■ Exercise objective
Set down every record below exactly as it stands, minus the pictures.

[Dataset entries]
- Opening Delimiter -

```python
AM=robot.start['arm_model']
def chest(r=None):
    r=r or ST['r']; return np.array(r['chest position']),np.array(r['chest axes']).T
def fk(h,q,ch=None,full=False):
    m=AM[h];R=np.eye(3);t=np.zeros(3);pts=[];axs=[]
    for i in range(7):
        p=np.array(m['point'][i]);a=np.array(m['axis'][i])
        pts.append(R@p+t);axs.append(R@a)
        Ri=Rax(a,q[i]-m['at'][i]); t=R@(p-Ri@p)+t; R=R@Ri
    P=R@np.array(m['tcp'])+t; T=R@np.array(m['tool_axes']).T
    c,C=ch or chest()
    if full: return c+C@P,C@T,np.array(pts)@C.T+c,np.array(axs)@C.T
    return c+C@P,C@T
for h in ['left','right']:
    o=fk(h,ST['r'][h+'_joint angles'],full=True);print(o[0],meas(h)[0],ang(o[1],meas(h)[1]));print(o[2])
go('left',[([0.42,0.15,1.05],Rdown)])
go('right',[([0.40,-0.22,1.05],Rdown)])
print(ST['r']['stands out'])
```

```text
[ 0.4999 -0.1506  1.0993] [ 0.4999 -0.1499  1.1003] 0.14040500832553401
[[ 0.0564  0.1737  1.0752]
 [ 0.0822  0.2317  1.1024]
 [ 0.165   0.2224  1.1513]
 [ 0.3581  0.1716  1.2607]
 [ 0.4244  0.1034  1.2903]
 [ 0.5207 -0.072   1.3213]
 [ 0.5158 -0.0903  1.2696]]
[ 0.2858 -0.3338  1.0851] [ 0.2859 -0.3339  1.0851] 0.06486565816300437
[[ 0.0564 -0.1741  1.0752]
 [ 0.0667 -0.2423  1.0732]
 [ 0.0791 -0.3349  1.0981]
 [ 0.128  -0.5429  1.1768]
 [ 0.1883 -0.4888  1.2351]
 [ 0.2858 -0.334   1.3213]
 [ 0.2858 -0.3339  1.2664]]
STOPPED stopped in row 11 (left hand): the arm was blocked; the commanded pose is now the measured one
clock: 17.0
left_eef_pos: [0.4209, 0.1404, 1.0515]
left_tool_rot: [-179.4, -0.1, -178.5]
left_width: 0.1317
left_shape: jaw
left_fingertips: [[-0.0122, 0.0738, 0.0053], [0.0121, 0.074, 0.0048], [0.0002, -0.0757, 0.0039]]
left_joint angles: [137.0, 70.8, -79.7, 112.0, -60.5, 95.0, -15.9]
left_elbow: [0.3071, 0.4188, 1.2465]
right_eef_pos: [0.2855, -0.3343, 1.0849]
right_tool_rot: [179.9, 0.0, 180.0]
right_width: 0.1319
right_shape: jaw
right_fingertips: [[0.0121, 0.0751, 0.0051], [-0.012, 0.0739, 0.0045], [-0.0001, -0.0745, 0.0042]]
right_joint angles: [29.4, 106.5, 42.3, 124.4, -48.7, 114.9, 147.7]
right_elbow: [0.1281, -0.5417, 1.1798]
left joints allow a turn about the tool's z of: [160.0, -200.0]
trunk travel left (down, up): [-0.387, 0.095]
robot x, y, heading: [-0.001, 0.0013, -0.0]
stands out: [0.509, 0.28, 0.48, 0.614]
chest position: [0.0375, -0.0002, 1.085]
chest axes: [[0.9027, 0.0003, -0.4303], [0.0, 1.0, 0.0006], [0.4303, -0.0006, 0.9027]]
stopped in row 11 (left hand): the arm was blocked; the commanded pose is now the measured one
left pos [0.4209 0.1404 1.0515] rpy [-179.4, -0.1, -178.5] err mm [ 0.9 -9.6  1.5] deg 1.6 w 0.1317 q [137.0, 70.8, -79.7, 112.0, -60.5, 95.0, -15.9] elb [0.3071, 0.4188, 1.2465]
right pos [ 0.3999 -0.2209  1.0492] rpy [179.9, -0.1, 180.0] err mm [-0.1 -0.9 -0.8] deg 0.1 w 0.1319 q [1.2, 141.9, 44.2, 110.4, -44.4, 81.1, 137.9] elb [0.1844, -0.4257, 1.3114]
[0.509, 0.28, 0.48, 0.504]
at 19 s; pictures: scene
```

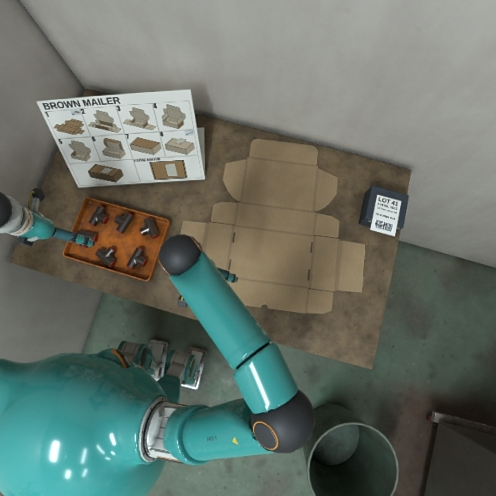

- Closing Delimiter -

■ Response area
```python
AM=robot.start['arm_model']
def chest(r=None):
    r=r or ST['r']; return np.array(r['chest position']),np.array(r['chest axes']).T
def fk(h,q,ch=None,full=False):
    m=AM[h];R=np.eye(3);t=np.zeros(3);pts=[];axs=[]
    for i in range(7):
        p=np.array(m['point'][i]);a=np.array(m['axis'][i])
        pts.append(R@p+t);axs.append(R@a)
        Ri=Rax(a,q[i]-m['at'][i]); t=R@(p-Ri@p)+t; R=R@Ri
    P=R@np.array(m['tcp'])+t; T=R@np.array(m['tool_axes']).T
    c,C=ch or chest()
    if full: return c+C@P,C@T,np.array(pts)@C.T+c,np.array(axs)@C.T
    return c+C@P,C@T
for h in ['left','right']:
    o=fk(h,ST['r'][h+'_joint angles'],full=True);print(o[0],meas(h)[0],ang(o[1],meas(h)[1]));print(o[2])
go('left',[([0.42,0.15,1.05],Rdown)])
go('right',[([0.40,-0.22,1.05],Rdown)])
print(ST['r']['stands out'])
```

```text
[ 0.4999 -0.1506  1.0993] [ 0.4999 -0.1499  1.1003] 0.14040500832553401
[[ 0.0564  0.1737  1.0752]
 [ 0.0822  0.2317  1.1024]
 [ 0.165   0.2224  1.1513]
 [ 0.3581  0.1716  1.2607]
 [ 0.4244  0.1034  1.2903]
 [ 0.5207 -0.072   1.3213]
 [ 0.5158 -0.0903  1.2696]]
[ 0.2858 -0.3338  1.0851] [ 0.2859 -0.3339  1.0851] 0.06486565816300437
[[ 0.0564 -0.1741  1.0752]
 [ 0.0667 -0.2423  1.0732]
 [ 0.0791 -0.3349  1.0981]
 [ 0.128  -0.5429  1.1768]
 [ 0.1883 -0.4888  1.2351]
 [ 0.2858 -0.334   1.3213]
 [ 0.2858 -0.3339  1.2664]]
STOPPED stopped in row 11 (left hand): the arm was blocked; the commanded pose is now the measured one
clock: 17.0
left_eef_pos: [0.4209, 0.1404, 1.0515]
left_tool_rot: [-179.4, -0.1, -178.5]
left_width: 0.1317
left_shape: jaw
left_fingertips: [[-0.0122, 0.0738, 0.0053], [0.0121, 0.074, 0.0048], [0.0002, -0.0757, 0.0039]]
left_joint angles: [137.0, 70.8, -79.7, 112.0, -60.5, 95.0, -15.9]
left_elbow: [0.3071, 0.4188, 1.2465]
right_eef_pos: [0.2855, -0.3343, 1.0849]
right_tool_rot: [179.9, 0.0, 180.0]
right_width: 0.1319
right_shape: jaw
right_fingertips: [[0.0121, 0.0751, 0.0051], [-0.012, 0.0739, 0.0045], [-0.0001, -0.0745, 0.0042]]
right_joint angles: [29.4, 106.5, 42.3, 124.4, -48.7, 114.9, 147.7]
right_elbow: [0.1281, -0.5417, 1.1798]
left joints allow a turn about the tool's z of: [160.0, -200.0]
trunk travel left (down, up): [-0.387, 0.095]
robot x, y, heading: [-0.001, 0.0013, -0.0]
stands out: [0.509, 0.28, 0.48, 0.614]
chest position: [0.0375, -0.0002, 1.085]
chest axes: [[0.9027, 0.0003, -0.4303], [0.0, 1.0, 0.0006], [0.4303, -0.0006, 0.9027]]
stopped in row 11 (left hand): the arm was blocked; the commanded pose is now the measured one
left pos [0.4209 0.1404 1.0515] rpy [-179.4, -0.1, -178.5] err mm [ 0.9 -9.6  1.5] deg 1.6 w 0.1317 q [137.0, 70.8, -79.7, 112.0, -60.5, 95.0, -15.9] elb [0.3071, 0.4188, 1.2465]
right pos [ 0.3999 -0.2209  1.0492] rpy [179.9, -0.1, 180.0] err mm [-0.1 -0.9 -0.8] deg 0.1 w 0.1319 q [1.2, 141.9, 44.2, 110.4, -44.4, 81.1, 137.9] elb [0.1844, -0.4257, 1.3114]
[0.509, 0.28, 0.48, 0.504]
at 19 s; pictures: scene
```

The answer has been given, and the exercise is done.